Experts say that, since a DASH diet can promote flexible blood vessels and reduce inflammation, it stands to reason that it could benefit the brain as well as the heart.

“The two most common causes of dementia are Alzheimer’s disease and cerebrovascular disease (stroke),” Raphael Wald, PsyD, a neuropsychologist with Marcus Neuroscience Institute, part of Baptist Health South Florida at Boca Raton Regional Hospital. told Health. “The greatest controllable risk factor for both of these forms of dementia is any vascular risk such as diabetes, hypothyroidism, poor diet, or hypertension.”

“Focusing on a diet that reduces hypertension would reduce vascular risks and subsequently reduce the risk for Alzheimer’s disease and vascular dementia,” added Wald.

As for why vascular problems impact cognition in such dramatic ways? It has partly to do with how blood vessels supply all-important oxygen to the brain. “Consistently maintaining a healthy blood pressure can support proper blood flow and oxygen delivery to the brain, which are crucial for preserving cognitive abilities,” said Rouse.

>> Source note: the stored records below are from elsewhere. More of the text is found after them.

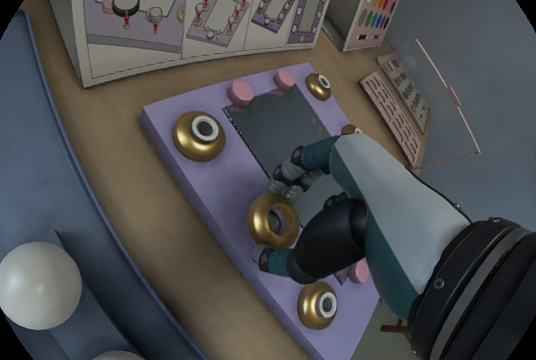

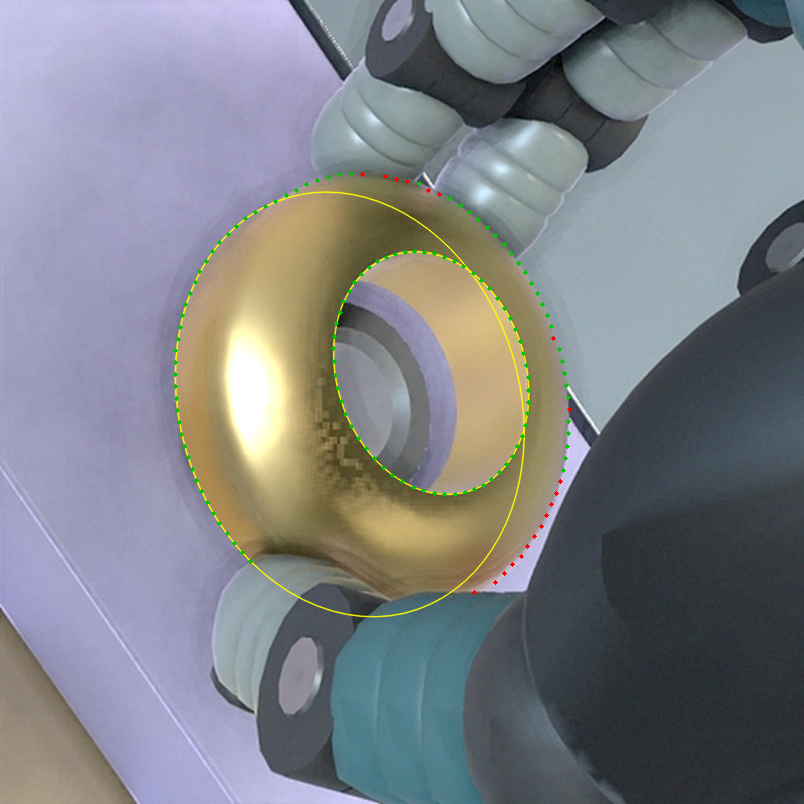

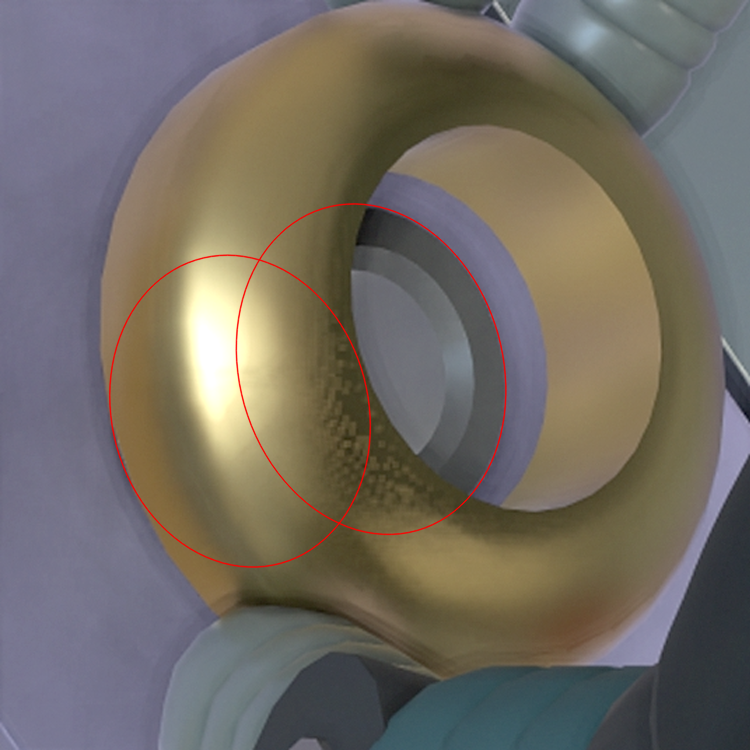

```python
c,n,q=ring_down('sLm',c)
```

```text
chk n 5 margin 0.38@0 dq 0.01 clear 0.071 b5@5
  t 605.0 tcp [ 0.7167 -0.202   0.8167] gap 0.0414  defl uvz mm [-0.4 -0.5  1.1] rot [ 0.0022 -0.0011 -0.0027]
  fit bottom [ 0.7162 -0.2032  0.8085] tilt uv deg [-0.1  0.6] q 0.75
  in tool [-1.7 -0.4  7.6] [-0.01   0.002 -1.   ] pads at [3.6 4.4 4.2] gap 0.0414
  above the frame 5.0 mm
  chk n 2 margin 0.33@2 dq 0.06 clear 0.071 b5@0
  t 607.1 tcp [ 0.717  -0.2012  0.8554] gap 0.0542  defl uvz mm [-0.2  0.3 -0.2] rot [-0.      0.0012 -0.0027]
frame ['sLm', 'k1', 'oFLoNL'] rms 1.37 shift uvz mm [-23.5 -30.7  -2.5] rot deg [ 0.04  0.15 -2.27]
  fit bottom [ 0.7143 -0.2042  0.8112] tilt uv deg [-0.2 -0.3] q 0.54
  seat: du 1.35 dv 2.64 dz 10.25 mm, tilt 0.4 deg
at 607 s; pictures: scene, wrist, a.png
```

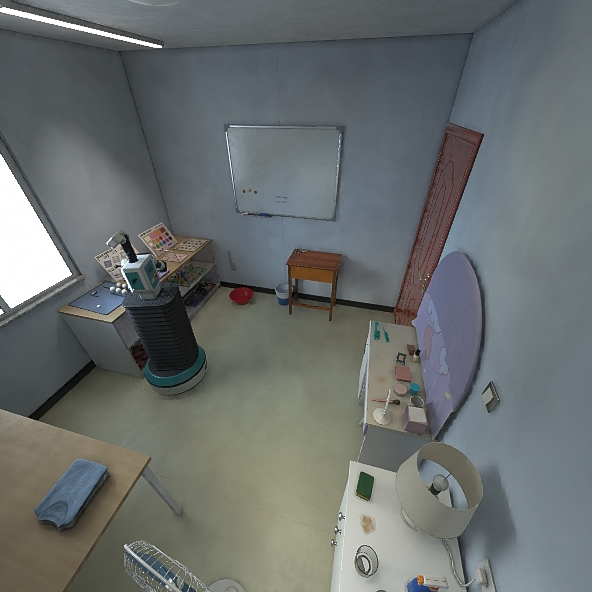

Nordvig likened a DASH diet for brain health to using high-quality fuel in a car. “People understand that more expensive, higher-octane gas keeps the engine cleaner. This is a good parallel to what food is to the body and to the brain,” she said. “Diet (and avoidance of toxins) throughout the lifespan, coupled with exercise and cognitive stimulation, are all critical to build and reinforce our neurons.”

DASH Diet May Be Especially Beneficial for Women 

Since women are more likely than men to experience cognitive decline in their later years, this new research on the diet-brain connection is especially pertinent.

That said, science has yet to uncover exactly why women are at higher risk. Wald points out that women tend to live longer than men, and since advanced age is a major factor in cognitive decline, this may be a primary underlying cause.

Regardless of the underlying mechanism, it’s possible that both men and women could benefit from a DASH diet for brain health. “Men suffer from hypertension just like women, and I would expect those men to benefit from the DASH diet too,” Nordvig said.

Want to get started on a DASH diet to boost brain and heart health? Consult a registered dietitian or visit the National Heart, Lung, and Blood Institute’s guide.